新聞で見つけた不動屋さんの紹介で、初めてこの町に来て、(周りにたくさんの雑木林がある)ことが気に入って住むことに決めたのです。
 春になれば-赤いベレー帽子に黒のモーニングを着たキツツキがやって来て、雑木林の木のピアノを叩きJazzを演奏します。
そうすると、樹木はいっせいに目を覚まし、野も山も雑木林も黄緑色の新芽でおおわれます。
 秋になれば-オールバックの髪にサングラスかけ真っ赤なジャケットを羽織ったカーディナルがバケーションから帰ってきて、自慢気に口笛を吹き飛びまわります。
 朝早く起きて散歩をすれば-白と黒のストライブの入ったバロック風のドレスを纏った仮面舞踏会帰りのスカンクに出会います。
 夕暮れ時になると-横縞の囚人服みたいな作業服を着たラクーン(あらい熊)が5、6人でやって来て、ごみ箱の清掃を始めます。

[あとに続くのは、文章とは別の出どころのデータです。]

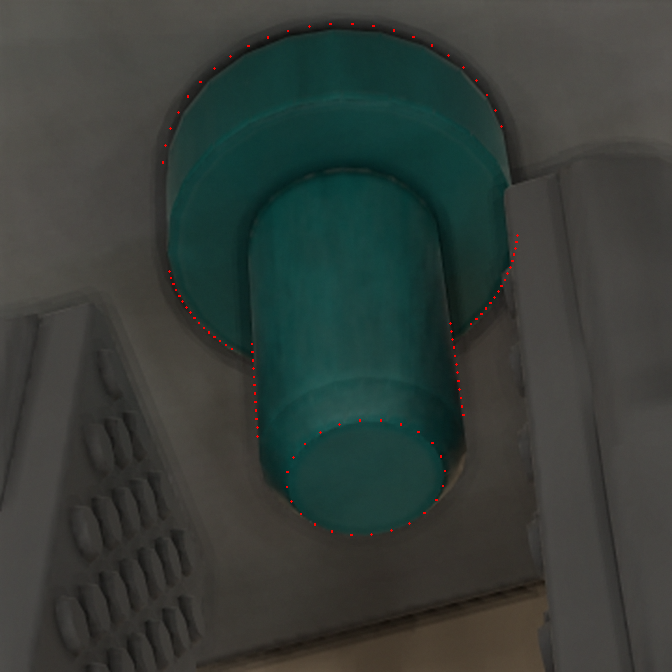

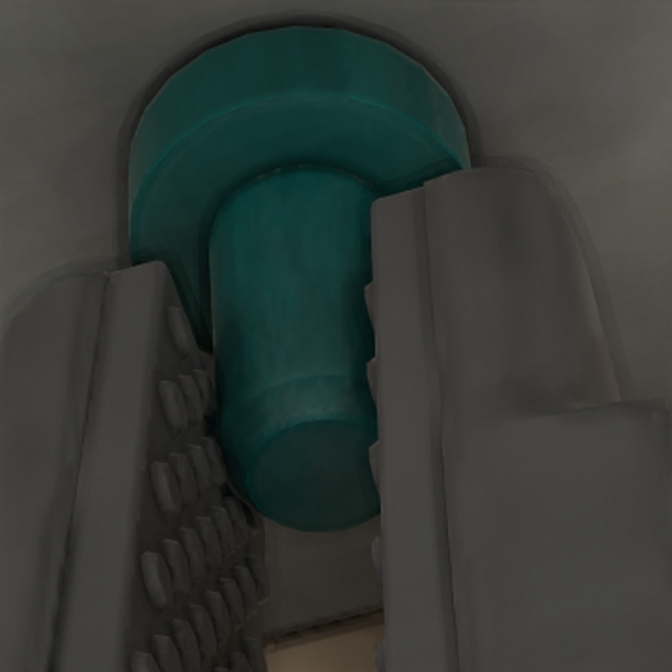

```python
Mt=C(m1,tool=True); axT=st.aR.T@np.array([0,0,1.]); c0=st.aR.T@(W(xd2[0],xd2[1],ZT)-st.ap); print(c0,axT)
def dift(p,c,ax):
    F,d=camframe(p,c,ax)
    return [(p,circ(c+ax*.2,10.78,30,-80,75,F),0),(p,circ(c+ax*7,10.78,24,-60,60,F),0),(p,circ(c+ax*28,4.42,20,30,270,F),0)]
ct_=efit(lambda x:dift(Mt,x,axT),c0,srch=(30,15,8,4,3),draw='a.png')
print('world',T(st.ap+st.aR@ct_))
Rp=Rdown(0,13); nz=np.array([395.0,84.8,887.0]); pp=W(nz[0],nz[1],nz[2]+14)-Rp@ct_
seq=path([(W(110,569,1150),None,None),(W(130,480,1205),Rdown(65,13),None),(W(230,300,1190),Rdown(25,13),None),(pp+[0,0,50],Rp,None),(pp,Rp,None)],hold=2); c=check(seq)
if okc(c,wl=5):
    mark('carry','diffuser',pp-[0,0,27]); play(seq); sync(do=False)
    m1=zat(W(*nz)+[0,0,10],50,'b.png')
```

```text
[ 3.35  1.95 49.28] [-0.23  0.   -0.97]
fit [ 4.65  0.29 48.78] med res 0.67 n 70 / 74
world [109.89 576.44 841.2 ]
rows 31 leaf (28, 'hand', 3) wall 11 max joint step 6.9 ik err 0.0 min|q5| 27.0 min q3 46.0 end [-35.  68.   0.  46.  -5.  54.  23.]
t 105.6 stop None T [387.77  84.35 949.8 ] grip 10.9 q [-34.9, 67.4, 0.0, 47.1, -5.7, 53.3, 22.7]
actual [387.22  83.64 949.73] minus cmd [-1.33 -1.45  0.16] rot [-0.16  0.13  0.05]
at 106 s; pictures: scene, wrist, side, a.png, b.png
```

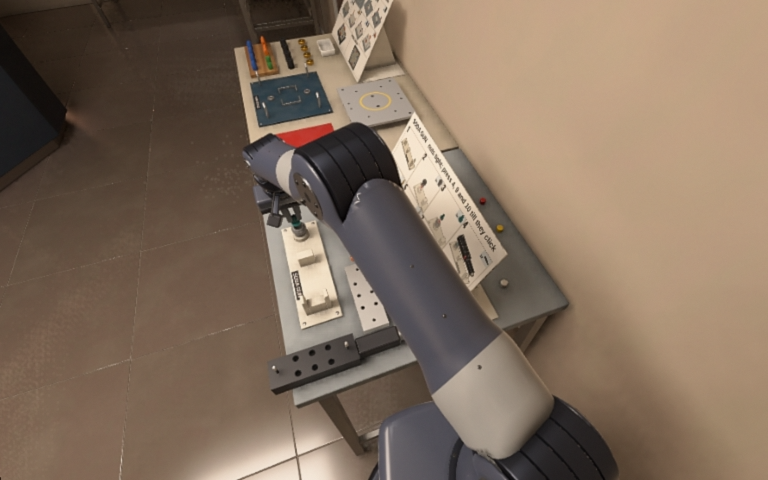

 しかし、彼らは仕事前から酔っ払っていて、中途で投げ出して帰ってしまうのです。
 アトリエの窓から見える中庭には、7階建てのこのアパート以上の背高いノッポのメープルの樹とサーカスのテントのような樫の樹が立っています。そのメープルの樹の祠に仲の良い働き者のリスの夫婦が、住んでいます。
 玄関横の管理人室の窓辺には、灰色の少し太った猫がいつも昼寝をしています。目があって、「Hi!」と声をかければ、愛想よく、「ミャ-!」と返事をします。
 溶け込むようにこの町に住んでいたら、いろんな野生の動物たちと顔見知りになりました。
 しかし、手を取り合ったり、抱き合って喜んだり、食事に招いたり招かれたりする関係ではありません。疎外とか無視するとかいうものでなく、プライベートを尊重して無闇に立ち入らないという共存距離を保っているのです。
だから、突然出会ってもお互い慌てふためくことはありません。
 町の住人達も穏やかで、道ですれ違えばお互いに明るく挨拶を交わしますし、散歩の犬同士が牙を剥き出していがみ合うこともありません。
 ボクにとってこの町が居心地良いのは、野良猫が自分のテリトリーを自信をもって彷徨するようなものなのです。
だから、ときどき友達に手紙を書くのです。
「四季折々、美しいところですよ。一度遊びに来ませんか?」って。